Abstract
Millions of children are growing up forcibly displaced in protracted crises lasting years or decades. We conducted the first global systematic review of protective parenting in protracted refugee situations, examining evidence in 22 languages across 10 databases, 16 humanitarian reports, and the top 100 websites from 72 host countries. From 45 studies, we identified three categories of parenting behaviours, the ‘3 Cs’ of parental protection: Control (surveillance or restriction of the child’s behaviour), Conceal (hiding children from threats or hiding threats from children), and Concede (abandoning or separating from the child). Such strategies address immediate risks but may hinder children’s education, social development, independence, and psychological wellbeing – representing a protective paradox. Three empirically informed principles emerge for addressing this paradox: (a) demonstrating rather than prescribing protective alternatives, (b) stratifying rather than simplifying interventions to account for intersecting vulnerabilities that influence families’ risk assessments, and (c) replacing rather than prohibiting existing strategies by providing safer alternatives that address immediate threats while enabling development.

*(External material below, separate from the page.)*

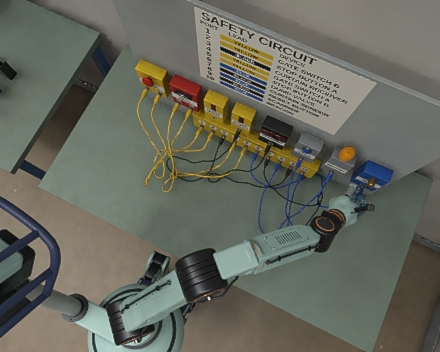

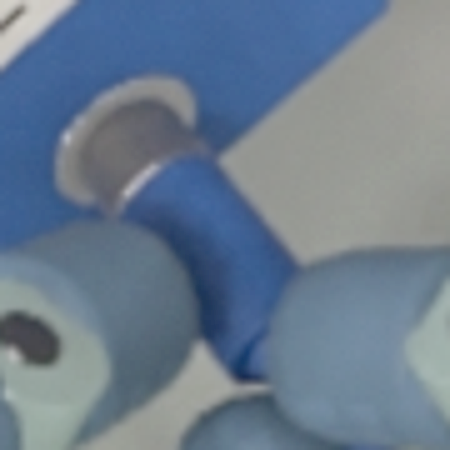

These principles may guide practitioners and policymakers in helping refugee families navigate the trade-offs between minimising immediate threats and avoiding delayed development.

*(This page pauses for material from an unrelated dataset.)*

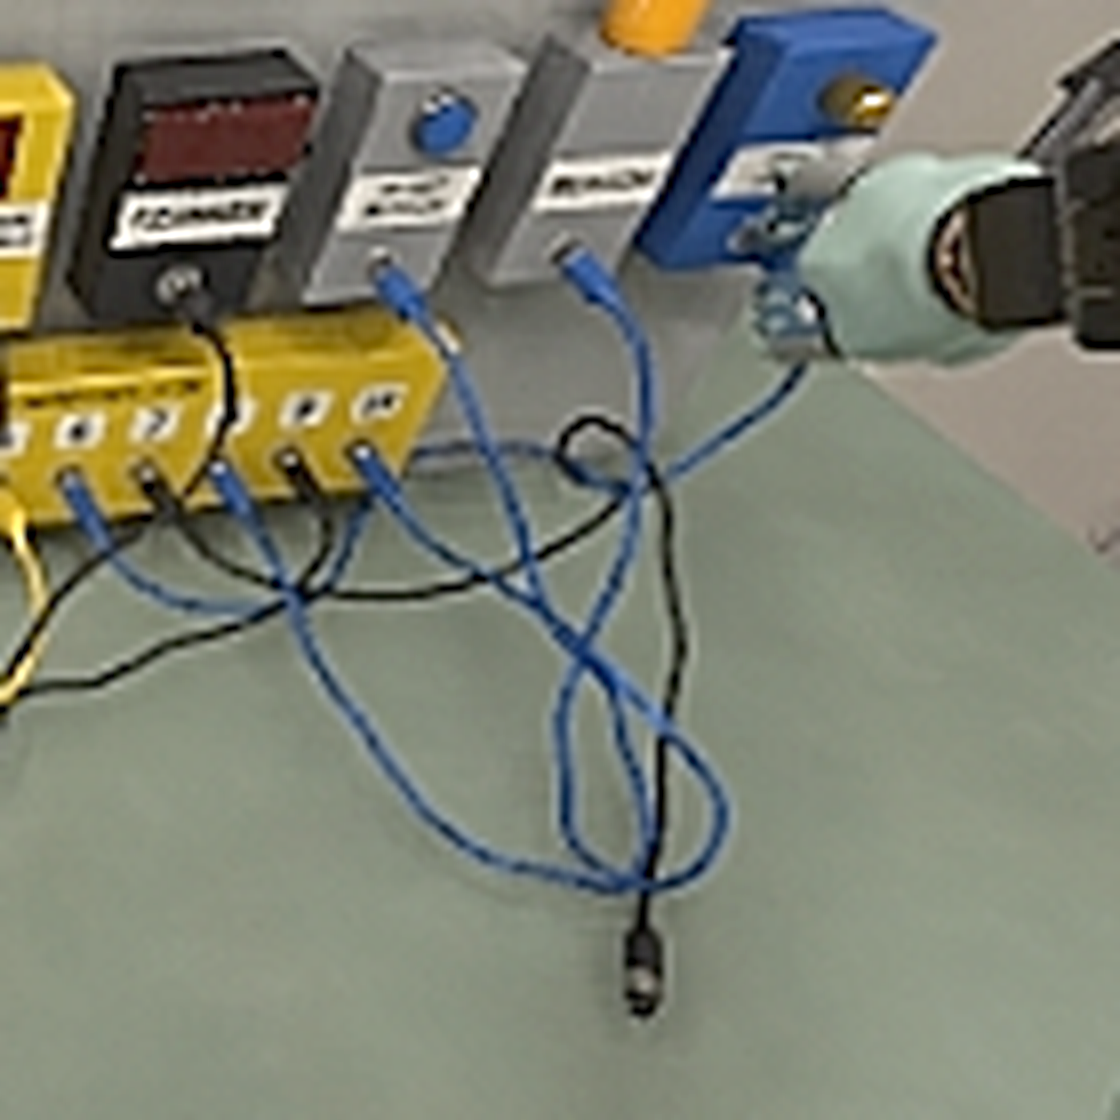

| Original language | English |
|---|---|
| Journal | Trauma, Violence, and Abuse |
| DOIs | |
| Publication status | E-pub ahead of print - 26 Feb 2026 |
| Externally published | Yes |
Bibliographical note
Publisher Copyright:© The Author(s) 2026. This article is distributed under the terms of the Creative Commons Attribution 4.0 License (https://creativecommons.org/licenses/by/4.0/) which permits any use, reproduction and distribution of the work without further permission provided the original work is attributed as specified on the SAGE and Open Access pages (https://us.sagepub.com/en-us/nam/open-access-at-sage).
UN SDGs
This output contributes to the following UN Sustainable Development Goals (SDGs)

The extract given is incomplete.